Criada pelas jovens empreendedoras Rafaela Frankenthal, Giovanna Sasso, Natalie Zarzur e Claudia Farias, a plataforma já é utilizada em mais de 50 empresas – entre elas algumas das empresas mais inovadoras do mercado brasileiro: a Creditas, que atua no segmento de empréstimos financeiros online; a Petlove, supermercado online de produtos para animais; a Buser, empresa que está revolucionando transporte por ônibus no Brasil; e o isaac, plataforma especializada em gestão financeira escolar. No portfólio, também estão empresas que operam na América Latina, como a unicórnio NotCo, focada na produção de alimentos à base de plantas. Atualmente, mais de 15 mil pessoas colaboradoras em 7 países diferentes já têm acesso à plataforma da SafeSpace.

O canal de escuta da SafeSpace já é considerado o mais moderno e eficiente do mercado hoje, trazendo para os clientes cinco vezes mais visibilidade dos problemas internos de assédio e má conduta, permitindo a solução dos casos reportados três vezes mais rápido. “Problemas de comportamento sempre existiram nas empresas, mas hoje o risco não é apenas das pessoas envolvidas, mas também, e principalmente, das companhias. Por isso as empresas estão entendendo a necessidade de olhar para ferramentas de compliance de uma forma diferente”, explica a co-fundadora da startup Rafaela Frankenthal.

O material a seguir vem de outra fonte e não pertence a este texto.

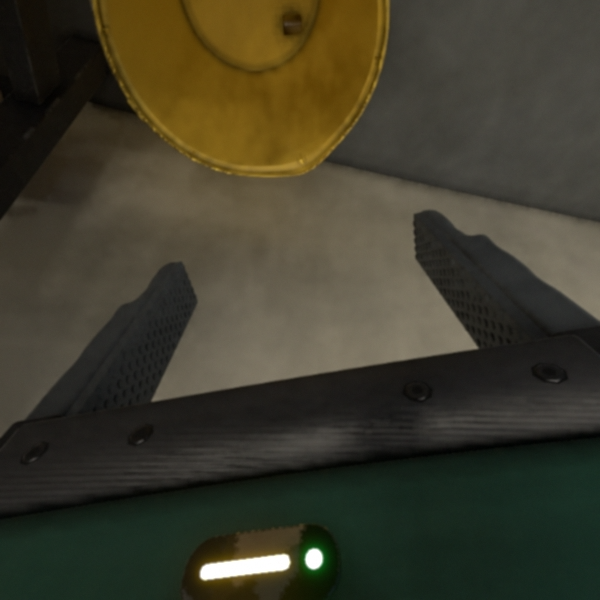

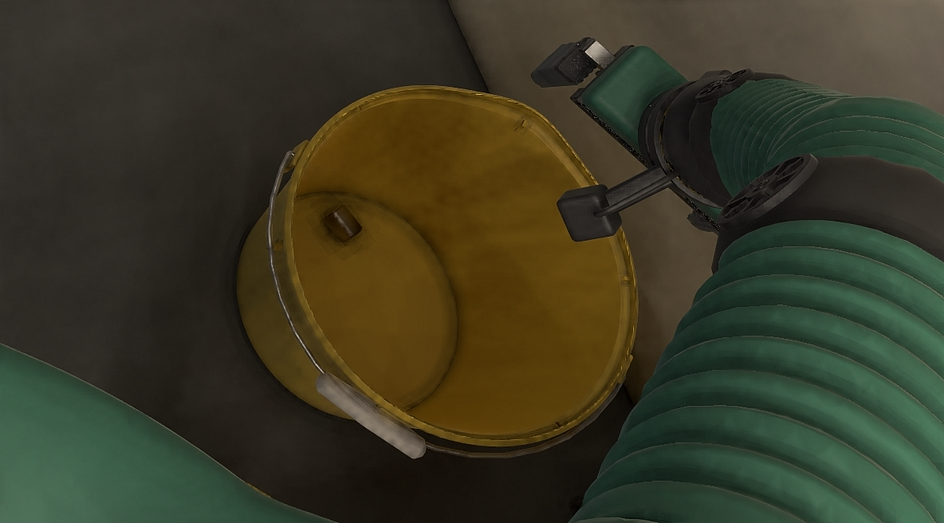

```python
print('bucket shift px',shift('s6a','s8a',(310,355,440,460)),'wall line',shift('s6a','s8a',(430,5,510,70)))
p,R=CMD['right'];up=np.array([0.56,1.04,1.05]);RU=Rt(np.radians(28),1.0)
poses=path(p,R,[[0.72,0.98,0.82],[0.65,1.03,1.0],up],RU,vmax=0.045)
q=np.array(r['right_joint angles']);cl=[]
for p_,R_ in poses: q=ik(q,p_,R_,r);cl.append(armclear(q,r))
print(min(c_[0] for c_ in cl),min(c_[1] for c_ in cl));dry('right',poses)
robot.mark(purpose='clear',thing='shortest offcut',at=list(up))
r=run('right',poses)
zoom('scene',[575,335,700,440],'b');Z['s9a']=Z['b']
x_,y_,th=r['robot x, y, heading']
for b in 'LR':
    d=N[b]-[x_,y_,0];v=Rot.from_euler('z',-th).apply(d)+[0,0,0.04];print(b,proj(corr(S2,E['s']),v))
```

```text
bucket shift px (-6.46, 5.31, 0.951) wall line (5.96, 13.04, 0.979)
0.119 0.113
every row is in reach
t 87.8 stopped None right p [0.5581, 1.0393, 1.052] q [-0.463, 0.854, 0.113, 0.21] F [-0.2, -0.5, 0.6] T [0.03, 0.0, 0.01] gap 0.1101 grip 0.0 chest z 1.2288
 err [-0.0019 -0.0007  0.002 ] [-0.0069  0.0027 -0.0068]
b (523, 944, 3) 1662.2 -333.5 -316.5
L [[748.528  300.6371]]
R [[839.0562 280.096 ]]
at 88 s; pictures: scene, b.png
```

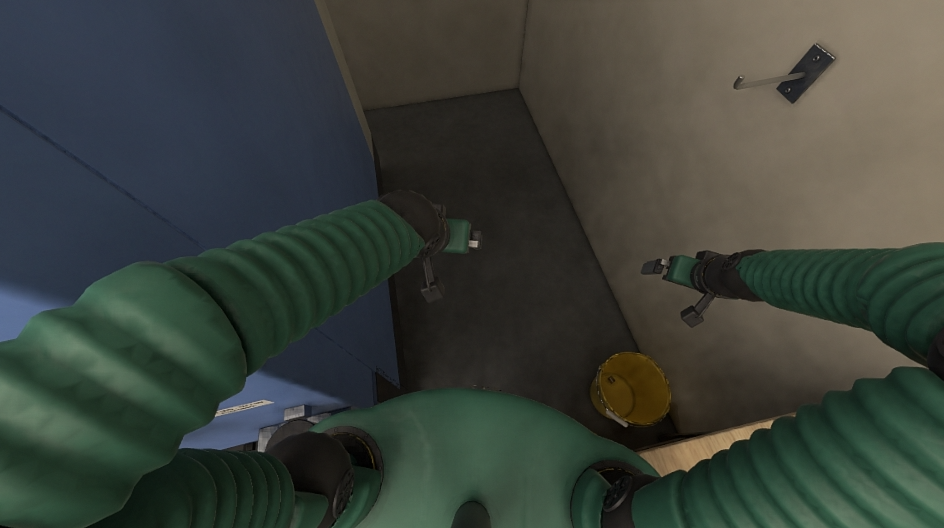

O que realmente diferencia a SafeSpace dos canais de denúncia tradicionais é que o objetivo não é simplesmente digitalizar o modelo até então adotado. O foco principal da empresa é utilizar a tecnologia para construir confiança para que as pessoas se sintam seguras de relatarem os problemas internamente, enquanto estes ainda são pequenos, e capacitar as empresas com as ferramentas necessárias para mediar e resolver as situações rapidamente. Um exemplo prático dessa inovação é a funcionalidade Connect, recém-lançada pela SafeSpace. O recurso permite que funcionários façam um relato com a condição de que não sejam a primeira ou única pessoa a fazer um relato sobre o mesmo indivíduo. Isso ajuda a encorajar os colaboradores a vencer o medo e relatar preocupações antes que os problemas se tornem mais graves, e do outro lado ajuda o Compliance e o RH a identificarem padrões de comportamento recorrentes.

As empreendedoras ressaltam que há cada vez mais casos de assédio e má conduta aparecendo na mídia, o que tem gerado nas empresas uma grande preocupação em garantir o bem-estar de seus colaboradores e a boa reputação de sua marca como forma de continuar crescendo. “Recebemos muitos contatos de empresas que estão sendo direcionadas por investidores de capital de risco ou private equity a implementarem soluções de compliance mais eficientes. Isso é uma prova de que a postura do mercado está mudando”, diz Rafaela.

Como empreendedora, ela também chama a atenção para o fato de o próprio universo das startups ainda sofrer um gap de gênero. “Temos muito poucas mulheres no comando e um volume ainda muito pequeno de investimentos voltados para as empresas formadas por um time totalmente feminino. Mas o mercado está mudando rápido, ao mesmo tempo que o produto que estamos desenvolvendo está sendo motor de mudança de cultura nas empresas, nós também estamos à frente dessa transformação como empreendedoras.”

“Apostar em um time com quatro fundadoras mulheres, que têm como missão tornar o ambiente de trabalho legitimamente seguro, traz um componente muito especial para esse investimento. Natalie, Rafaela, Claudia e Giovanna são articuladas, têm um profundo entendimento sobre esse mercado e atuam em um problema que é a dor de praticamente toda empresa. Aliada a um propósito, essa experiência se materializa em um produto muito bem acabado e extremamente eficiente enquanto solução”, afirma Geraldo Melzer, sócio da Abseed.